At the MedTech Forum that took place in Barcelona earlier this year, I joined a J&J MedTech sponsored panel entitled Data Governance in a Patient Pathway. I was on stage with peers from the industry, all looking at the topic from a different perspective, from the patient, to the healthcare provider, the policy maker to the industry view. There was clearly a shared passion for this topic and a united vision of how data will transform our industry for patients and the healthcare system. But it was also evident that there are major barriers and challenges that we need to collectively overcome.
Here are my reflections from the session:
Digital is transforming the world as we know it
Digital Innovation is transforming healthcare across the patient journey to improve patient experiences and outcomes. At J&J MedTech, our vision is to create a healthcare system where care is personalised, delivery is efficient and disease is understood, detected, and even prevented before it happens. Digital technologies can help realise this vision and even offer novel treatment ways such as digital therapeutics.
We are creating a digital ecosystem that joins together digital solutions, robotics, instrumentation, advanced imaging and visualization, data analytics, artificial intelligence and machine learning. To mobilize the potential of these assets, we are establishing robust connectivity with, and between, all elements of the ecosystem. Through this seamless, interconnected network, we will be able to meet our surgeons where they are in their workflow and our patients where they are in their healthcare journey.
This means the patient is more engaged during the patient pathway, they have more control, better interaction with clinical staff and faster diagnosis and recovery. For the HCPs and healthcare provider it enables a smoother patient pathway, from pre-surgical planning through to post-operative care, optimised productivity, the ability to treat more people and make more informed decisions to deliver personalised healthcare.
Data is the lynchpin for digital solutions
The benefits of digital solutions are clear, but there are challenges that we need to work through with all the stakeholders in the healthcare system before we realise this digital utopia. And it all comes down to data.
When we talk about data, we’re referring to personal health data from patients (from sensors, apps, EMRs), data generated through technologies in the operating room or hospital (robotics, RFID), and data from payors and health systems. Unlocking the potential of digitalization begins with accessing, connecting, collecting and analysing this data, and using the data-based insights to improve outcomes.
But the policy landscape and practices addressing digital healthcare across Europe are fragmented and changing – both at the hospital, country and regional levels. Key discussions and decisions about data regulation and policy, including common understanding across healthcare ecosystem and within hospitals, taking shape now, will impact how healthcare data is treated and used in the future.
To realise a full potential of digital solutions provided by MedTech and enable the use of data along the continuum of care, while respecting all privacy rules, there is a need to tackle real and perceived issues around data governance.
We need a multi-stakeholder approach to solving the data issues
While in the EU we have one personal data protection framework (GDPR), the issue is that among member states but also between different hospitals there is a different interpretation of these provisions with the most risk averse organizations supporting the most conservative interpretation of the rules.
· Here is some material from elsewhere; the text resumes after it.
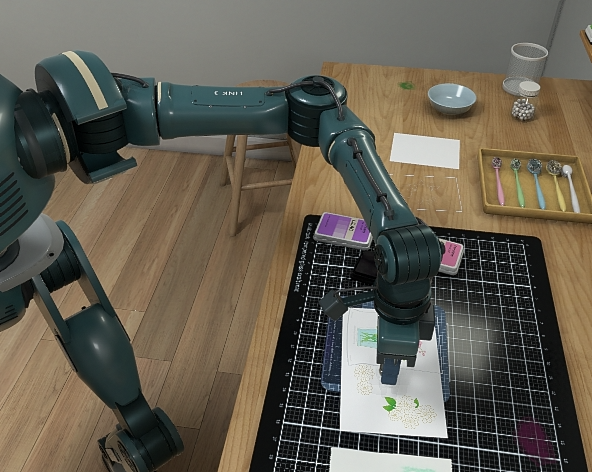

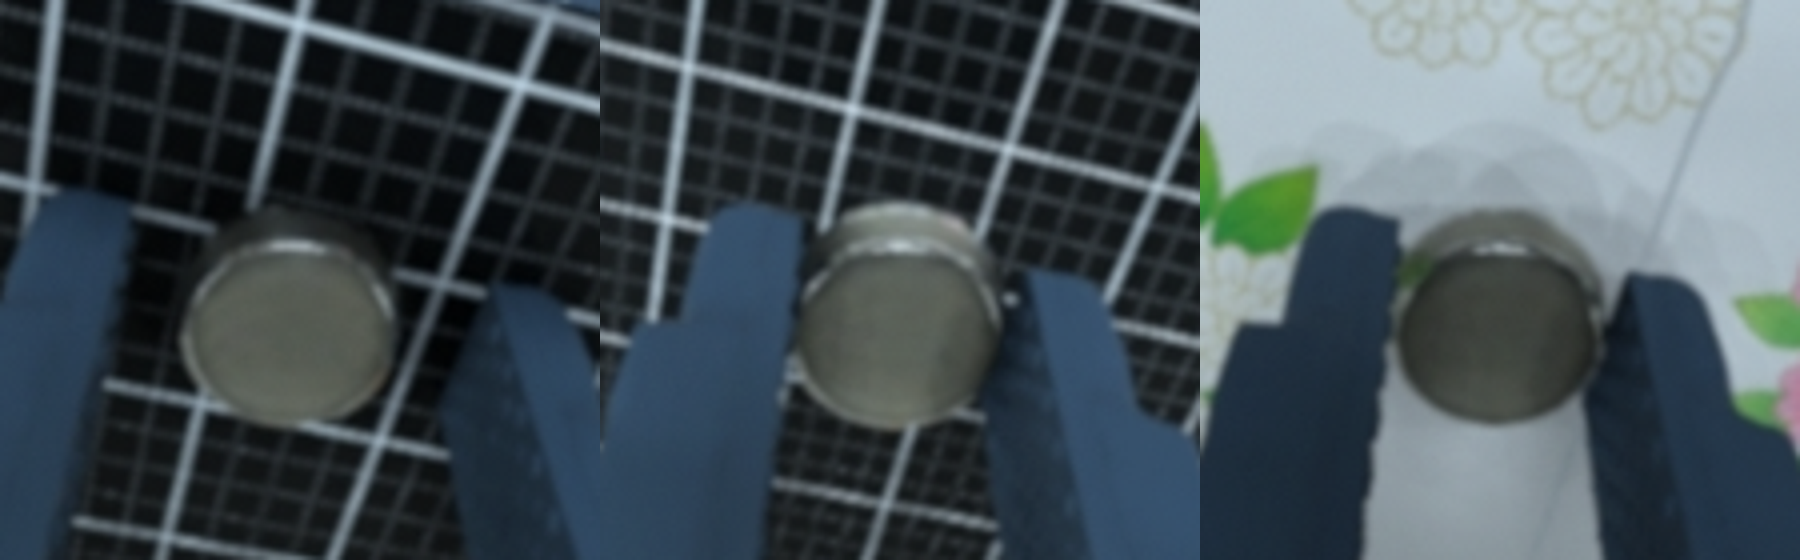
A key point that dominated our discussion during the session was the lack of interoperability of technological infrastructure with data from different sources unable to be compared and analyzed due to a siloed approach. This is a particular problem in Spain where, due to the regional structure and complex healthcare environment, every implementation can seem like a whole new world. We need common standards and governance to make the system, understand the roles and responsibilities of the stakeholders and combine this with local and national buy in.
There’s also a complex and fragmented patient consent management with patients not appreciating the value of their data. There needs to be more effective patient education in place for them to truly understand the opportunities that are available to them through sharing their data. But it’s all built on trust. As the famous Albert Einstein quote goes “Anyone who doesn’t take truth seriously in small matters cannot be trusted in large ones either”.
Next steps on our journey
It was clear that we as a panel were aligned and united on the outcome we want to achieve for the patients and the healthcare system. But without a clear resolution for these challenges, the digital solutions key to making a difference will be bogged down. Understanding the value that digital health brings is a basis for securing resources needed for data governance and successful adoption of the solutions. In addition to the new EU Electronic Health Data Space legislation released earlier this year, we also need a bottom-up approach and multi-stakeholder collaborations to support on-the -ground, practical implementation. This is critical to building foundations of mutual trust and furthering the development of federated models of data ecosystems for increased interoperability and connectivity, while meeting GDPR.